The ore, having been crushed by the rock-breaker, is then mixed with salt and pulverized by the stamp battery. From this the pulp is carried by a conveyor to the feeder a, which consists of a hopper, whose bottom is provided with a coarse wire screen, shaken by means of eccentrics, and a hollow cast-iron base, on which the hopper stands, and through which a current of cool water is caused to circulate. The base has a grate covered by a perforated sheet-iron screen. A number of thin iron blades are arranged across the hopper, nearly touching the wire sieve, and keeping the pulp in place. The reciprocations of the wire screen cause its meshes to cut through the pulp, which falls into the shaft b in a continuous shower. c is one of two flues of a gas-generator, which enter the shaft on each side. The shaft d is provided with a light cover and a slide e, on which charcoal is burned.

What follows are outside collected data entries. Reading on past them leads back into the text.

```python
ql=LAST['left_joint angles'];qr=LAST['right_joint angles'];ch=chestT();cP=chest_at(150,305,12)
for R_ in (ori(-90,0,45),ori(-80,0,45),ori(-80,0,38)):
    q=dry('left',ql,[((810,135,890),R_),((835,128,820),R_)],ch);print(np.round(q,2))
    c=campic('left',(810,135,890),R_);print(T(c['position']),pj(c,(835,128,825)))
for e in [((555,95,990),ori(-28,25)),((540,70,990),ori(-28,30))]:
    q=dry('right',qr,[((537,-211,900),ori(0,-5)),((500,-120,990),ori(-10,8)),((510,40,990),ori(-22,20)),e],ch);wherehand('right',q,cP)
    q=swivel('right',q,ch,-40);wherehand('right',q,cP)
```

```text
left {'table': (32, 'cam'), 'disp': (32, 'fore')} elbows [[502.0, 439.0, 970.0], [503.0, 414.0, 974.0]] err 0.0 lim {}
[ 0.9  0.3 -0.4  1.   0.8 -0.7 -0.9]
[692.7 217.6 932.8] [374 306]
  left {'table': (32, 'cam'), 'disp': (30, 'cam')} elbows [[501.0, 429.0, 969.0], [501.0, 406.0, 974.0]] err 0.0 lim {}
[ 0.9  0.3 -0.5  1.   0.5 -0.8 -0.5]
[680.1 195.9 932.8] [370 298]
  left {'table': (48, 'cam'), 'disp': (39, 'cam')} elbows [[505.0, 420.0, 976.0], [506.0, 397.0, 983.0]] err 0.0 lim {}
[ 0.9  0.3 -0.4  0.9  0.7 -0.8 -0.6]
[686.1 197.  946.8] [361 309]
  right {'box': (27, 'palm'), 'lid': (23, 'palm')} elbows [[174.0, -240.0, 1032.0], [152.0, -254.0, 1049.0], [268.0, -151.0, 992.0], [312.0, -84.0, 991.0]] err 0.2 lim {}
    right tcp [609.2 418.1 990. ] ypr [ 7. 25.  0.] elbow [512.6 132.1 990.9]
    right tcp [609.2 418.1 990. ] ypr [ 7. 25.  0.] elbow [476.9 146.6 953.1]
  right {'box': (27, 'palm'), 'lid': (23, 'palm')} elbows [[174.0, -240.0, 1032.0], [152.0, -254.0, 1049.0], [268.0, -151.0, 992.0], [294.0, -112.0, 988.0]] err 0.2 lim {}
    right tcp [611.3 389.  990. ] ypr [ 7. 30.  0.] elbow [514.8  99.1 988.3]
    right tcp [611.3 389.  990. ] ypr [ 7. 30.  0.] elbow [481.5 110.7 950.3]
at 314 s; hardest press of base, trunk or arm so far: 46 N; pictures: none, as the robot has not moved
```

The carbonic oxide produced by this is mingled with air introduced through the flue f, and passes in a state of ignition through the shaft g into h, where it heats the shower of falling pulp, which is thus desulphurized and dechloridized, and falls upon the inclined bottom of the shaft, whence it is withdrawn through the door i. The fine particles, freed from sulphur and chloridized, which pass through the shaft h, are deposited in the flue k and dustchambers l l, and withdrawn at intervals. See page 1571.

Aiken's roasting-furnace.

In Aiken's furnace (Fig. 4373), the stamped ore fed through the aperture a is conveyed by the screw b into the conductor c, and drops into the roasting-chamber d: this has an inclined arched top e, and is heated by two furnaces f f, which open directly into the chamber; the doors g g, pivoted, and having cranks h h by which they may be placed in horizontal or vertical position, serve to discharge the roasted pulp; the waste gases after passing through the ascending and descending shafts i k and flue l, serve to dry the ore previous to stamping.